Aquinas and the five ways (well one of them)

In anticipation of a possible discussion on a Facebook atheist group (to which I was invited, unimpressed, and subsequently in the process of being re-invited) I offer the following presentation of Aquinas five ways to prove the existence of God.  This blog post will discuss the first way.

As having established that science (more specifically scientism) is insufficient to discern truths about the scientific method and thus cannot provide all truths that can be discerned, we now turn to Aquinas and the first of the five ways of demonstration for the existence of God. (this is excerpted from here):

St. Aquinas argues that there are things in the world in motion (this simply means that things are changing) and that whatever is in motion must have been put in motion by another thing in motion.

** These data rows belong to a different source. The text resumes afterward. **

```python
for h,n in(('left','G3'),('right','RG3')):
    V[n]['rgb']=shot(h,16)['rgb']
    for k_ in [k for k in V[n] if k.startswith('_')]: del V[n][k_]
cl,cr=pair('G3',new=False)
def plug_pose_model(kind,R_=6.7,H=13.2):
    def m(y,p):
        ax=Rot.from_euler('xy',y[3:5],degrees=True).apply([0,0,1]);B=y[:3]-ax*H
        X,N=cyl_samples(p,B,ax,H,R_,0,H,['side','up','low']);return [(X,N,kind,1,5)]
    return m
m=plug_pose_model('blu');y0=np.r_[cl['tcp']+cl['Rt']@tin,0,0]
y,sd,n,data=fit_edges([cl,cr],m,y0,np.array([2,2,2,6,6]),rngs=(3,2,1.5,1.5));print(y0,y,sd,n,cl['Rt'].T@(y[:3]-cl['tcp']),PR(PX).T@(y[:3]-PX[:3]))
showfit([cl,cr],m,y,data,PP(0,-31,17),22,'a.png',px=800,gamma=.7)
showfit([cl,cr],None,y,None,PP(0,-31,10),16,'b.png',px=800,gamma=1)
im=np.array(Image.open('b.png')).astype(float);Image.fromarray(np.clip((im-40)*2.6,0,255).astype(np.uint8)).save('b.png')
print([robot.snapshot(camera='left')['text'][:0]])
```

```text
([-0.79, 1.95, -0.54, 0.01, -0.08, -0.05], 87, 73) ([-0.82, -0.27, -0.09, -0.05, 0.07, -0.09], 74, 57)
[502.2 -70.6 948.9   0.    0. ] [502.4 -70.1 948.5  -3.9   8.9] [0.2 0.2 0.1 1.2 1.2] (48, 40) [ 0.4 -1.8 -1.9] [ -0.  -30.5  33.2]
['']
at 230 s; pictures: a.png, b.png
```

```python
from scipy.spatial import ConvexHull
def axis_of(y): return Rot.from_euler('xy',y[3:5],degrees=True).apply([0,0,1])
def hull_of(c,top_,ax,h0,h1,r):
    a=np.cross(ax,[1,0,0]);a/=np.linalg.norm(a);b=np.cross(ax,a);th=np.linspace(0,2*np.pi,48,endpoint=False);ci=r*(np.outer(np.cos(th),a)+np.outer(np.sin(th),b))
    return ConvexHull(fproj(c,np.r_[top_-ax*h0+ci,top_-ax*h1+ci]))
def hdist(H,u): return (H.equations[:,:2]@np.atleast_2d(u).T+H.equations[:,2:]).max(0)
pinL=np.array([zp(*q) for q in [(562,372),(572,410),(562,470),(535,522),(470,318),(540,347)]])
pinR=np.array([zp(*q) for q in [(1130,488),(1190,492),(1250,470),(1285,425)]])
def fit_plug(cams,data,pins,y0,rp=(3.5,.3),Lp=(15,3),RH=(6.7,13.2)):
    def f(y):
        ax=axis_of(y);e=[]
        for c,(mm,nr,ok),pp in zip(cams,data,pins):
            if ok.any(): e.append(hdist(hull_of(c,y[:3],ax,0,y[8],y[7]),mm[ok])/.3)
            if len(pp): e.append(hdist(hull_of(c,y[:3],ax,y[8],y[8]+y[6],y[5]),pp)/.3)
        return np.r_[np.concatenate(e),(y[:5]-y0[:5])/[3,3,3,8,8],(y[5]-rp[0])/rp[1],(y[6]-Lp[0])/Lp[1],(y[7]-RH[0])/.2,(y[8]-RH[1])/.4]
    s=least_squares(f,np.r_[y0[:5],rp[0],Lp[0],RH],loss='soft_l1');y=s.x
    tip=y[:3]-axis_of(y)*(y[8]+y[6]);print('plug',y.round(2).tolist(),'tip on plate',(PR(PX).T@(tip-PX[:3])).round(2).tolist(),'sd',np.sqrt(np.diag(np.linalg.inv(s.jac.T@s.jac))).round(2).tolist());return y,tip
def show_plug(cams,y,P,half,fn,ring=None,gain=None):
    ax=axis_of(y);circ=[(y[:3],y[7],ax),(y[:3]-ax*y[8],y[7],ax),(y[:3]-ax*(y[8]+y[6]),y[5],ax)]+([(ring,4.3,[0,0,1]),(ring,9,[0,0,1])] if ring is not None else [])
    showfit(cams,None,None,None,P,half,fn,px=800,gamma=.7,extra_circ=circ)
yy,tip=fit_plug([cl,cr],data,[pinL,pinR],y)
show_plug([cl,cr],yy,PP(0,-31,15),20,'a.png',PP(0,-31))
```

Aquinas holds that, "whatever is in motion must be put in motion by another," and that, "this cannot go on to infinity, because then there would be no first mover." Hence St. Thomas argues that in order to eliminate the infinite chain of motions, there must be a first mover and source of all motion, God.
It is important to understand that "motion"  in this case means "change."  Any entity that exists in the physical world is in change, and that change is created by an external cause.  This is true for the universe as well (justified inference) as each and every component shares this property.  So we have the case where some change in an entity is caused by another entity, and so on.  This chain of causality however cannot go on for infinity, otherwise we would not have arrived at whatever current cause we start with when walking back.  Thus there must be a starting point, a cause that was not caused by another.  This we call God.

First the bad arguments that object to this:

Who created God?  - this is nonsensical with regard to the definition of God in this case as the question means: "Who caused the un-caused cause?"  The question cannot be answered because it is a self contradiction.

Uniform motion and rest are the same - This is a misunderstanding of the term "motion" as used by Aquinas.  What he means by "motion" we mean by "change."

Rehash of the ontological argument - this error is caused by misunderstanding the concept of "necessary being."  In the cosmological argument, necessary being only pertains to the necessity of God's existence to stop the infinite chain of causation.

Finally a good argument:

Composition fallacy - This is countered by noting that the universe is a composition of contingent parts.  By virtue of the contingency of the parts, the universe is contingent.  This follows from the notion that an individual part that, if it did not exist, would change the composition of the universe.